К бору Данка подошла с удвоенной осторожностью и тут же услышала тихие всхлипывания. Словно обиженный ребенок плачет. Тут, на бору, под лапами гигантской сосны, на подушке из вереска, у них с Шаней был тайник. Сюда прятались от дождя во время походов за черникой и морошкой, тут держали деревянные мечи, на которых разминались перед занятиями, в берестяном туеске был запас соли сухого трута. Теперь меж темных еловых лап что-то белело и всхлипывало. Данка почти бесшумно подошла к самому дереву и остановилась в недоумении: девушка, да это же Златка! Та, верно, почувствовала на себе взгляд, испуганно вздрогнула, отняла ладони от зареванного лица, подняла на Данку взгляд покрасневших распухших глаз.
- Можешь радоваться, скоро избавишься от меня! – выкрикнула боярышня.
- Ты мне не мешаешь, - спокойно ответила Дана. – А что случилось-то, обидел кто?
- Маменька с тятенькой, - пробурчала Златослава. – Замуж меня выдать удумали!
- Замуж, - удивилась княжна, прикидывая про себя: ну да, ей самой уже двенадцать, а Златка на четыре года старше, шестнадцать недавно исполнилось, по всем канонам – пора.
- Так чего реветь-то? – грубовато спросила она. – Вы ведь все замуж хотите, только о том и шепчетесь по ночам да когда сестры отворотятся.
- Он старый сооовсем, - запричитала уже в голос боярышня. – Бородища, ручищи, кулачищи… Как с таким целоватьяс-миловаться?!
- Так ведь, небось, знатный и богатый?
- А любоооовь?
- Значит есть кое-что важнее знатного рода да калиты с деньгами?
- Есть, наверно.
- Так не соглашайся.
- Как?! Тятька сказал, что запорет, коли не соглашусь. Хоть со свадьбы беги… Так ведь найдут, хуже будет. Ой, горемычная моя головушка, ой, что же мне делать-то беднушке? – вновь запричитала Златка.

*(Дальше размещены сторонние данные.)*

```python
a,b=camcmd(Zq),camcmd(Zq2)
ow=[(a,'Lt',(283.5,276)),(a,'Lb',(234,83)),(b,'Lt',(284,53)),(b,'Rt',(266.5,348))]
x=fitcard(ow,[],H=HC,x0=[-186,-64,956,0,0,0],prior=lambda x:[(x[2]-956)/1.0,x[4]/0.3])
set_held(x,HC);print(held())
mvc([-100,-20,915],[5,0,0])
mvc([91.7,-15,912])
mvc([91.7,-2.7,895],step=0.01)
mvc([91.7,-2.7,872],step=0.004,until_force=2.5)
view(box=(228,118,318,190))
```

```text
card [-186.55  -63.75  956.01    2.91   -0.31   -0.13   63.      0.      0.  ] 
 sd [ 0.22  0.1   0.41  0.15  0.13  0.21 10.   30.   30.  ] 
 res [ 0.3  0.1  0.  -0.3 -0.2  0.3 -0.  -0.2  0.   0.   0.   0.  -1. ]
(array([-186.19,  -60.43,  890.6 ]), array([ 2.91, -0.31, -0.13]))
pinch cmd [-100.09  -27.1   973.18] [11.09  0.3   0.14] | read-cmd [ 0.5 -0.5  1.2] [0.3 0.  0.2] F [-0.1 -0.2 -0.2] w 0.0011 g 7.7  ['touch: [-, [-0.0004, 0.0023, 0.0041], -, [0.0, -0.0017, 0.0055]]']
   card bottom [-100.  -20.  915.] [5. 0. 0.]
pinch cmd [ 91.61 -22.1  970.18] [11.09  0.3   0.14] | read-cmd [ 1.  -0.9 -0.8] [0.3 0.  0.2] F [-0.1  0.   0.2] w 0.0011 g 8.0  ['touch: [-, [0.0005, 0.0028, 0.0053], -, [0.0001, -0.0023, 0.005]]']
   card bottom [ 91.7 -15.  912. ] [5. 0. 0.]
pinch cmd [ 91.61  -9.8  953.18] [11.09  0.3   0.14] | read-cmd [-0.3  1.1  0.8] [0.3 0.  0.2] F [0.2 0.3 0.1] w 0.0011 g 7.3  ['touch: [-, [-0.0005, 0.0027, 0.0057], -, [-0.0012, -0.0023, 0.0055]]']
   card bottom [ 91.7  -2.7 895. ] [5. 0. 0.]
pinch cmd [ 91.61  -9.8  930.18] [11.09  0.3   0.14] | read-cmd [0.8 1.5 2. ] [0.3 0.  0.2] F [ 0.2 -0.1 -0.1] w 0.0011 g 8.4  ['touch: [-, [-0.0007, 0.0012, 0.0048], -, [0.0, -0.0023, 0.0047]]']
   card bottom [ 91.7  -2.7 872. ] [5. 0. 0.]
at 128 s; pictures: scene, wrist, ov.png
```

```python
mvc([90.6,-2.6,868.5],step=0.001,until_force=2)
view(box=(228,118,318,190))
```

- Да не вой ты, - поморщилась Данка. – А если с ним самим поговорить? Может он и не согласный жениться на тебе?
- Чего это ему несогласному быть? – вскинулась Златослава. – За мной три деревни дают, да сундуки с дорогими вещами, да промысел соляной, да… А чем это я сама не хороша? Аль лицом не бела, станом не стройна?
- Да красивая ты, - признала княжна. – Только тут уж самой надо решать, что важнее: свобода или приданое?
- Ой, не знаю я ничего, запуталась вконец.
- Тогда иди замуж. Стерпится – слюбится.
- Ага, кабы с ним не в одной постели спать! Да еще в баню надо после первой ночи вместе идти… Ой, головушка моя окаянная, ой, пропала я бессчастная…Хорошо тебе, никто не прикажет, не укажет…
- Да уж куда как хорошо, без отца, без матери, - криво усмехнулась Данка.
- Ой, прости мне мой поганый язык, - спохватилась Златака. - Прости меня, подруженька. Не хотела я тебя обидеть.
Данка села рядом, обхватила боярышню за плечи, прижала к себе зареванное лицо.
- А может у тебя кто другой есть на примете, кто сердцу люб? Обвенчались бы, да и дело с концом. Венчанный муж не выдаст.
- Дело говоришь, да только он про то, что люб мне, может и не догадывается. Мы с ним и пары слов не сказали.
- Так напиши ему и передай с кем записку. Коли мила ты ему, так пускай подготовит все хорошенько, с батюшкой договорится, обвенчаетесь, а там – поминай, как звали. А родители тебя ведь любят, они сжалятся и простят.
- Светлая у тебя голова, княжна! – глаза Златославы уже светились огнем надежды. – Сговора у нас еще не было. А свадьба после Петрова дня будет, поближе к осени. Время все подготовить есть. А ты мне поможешь? Не выдашь?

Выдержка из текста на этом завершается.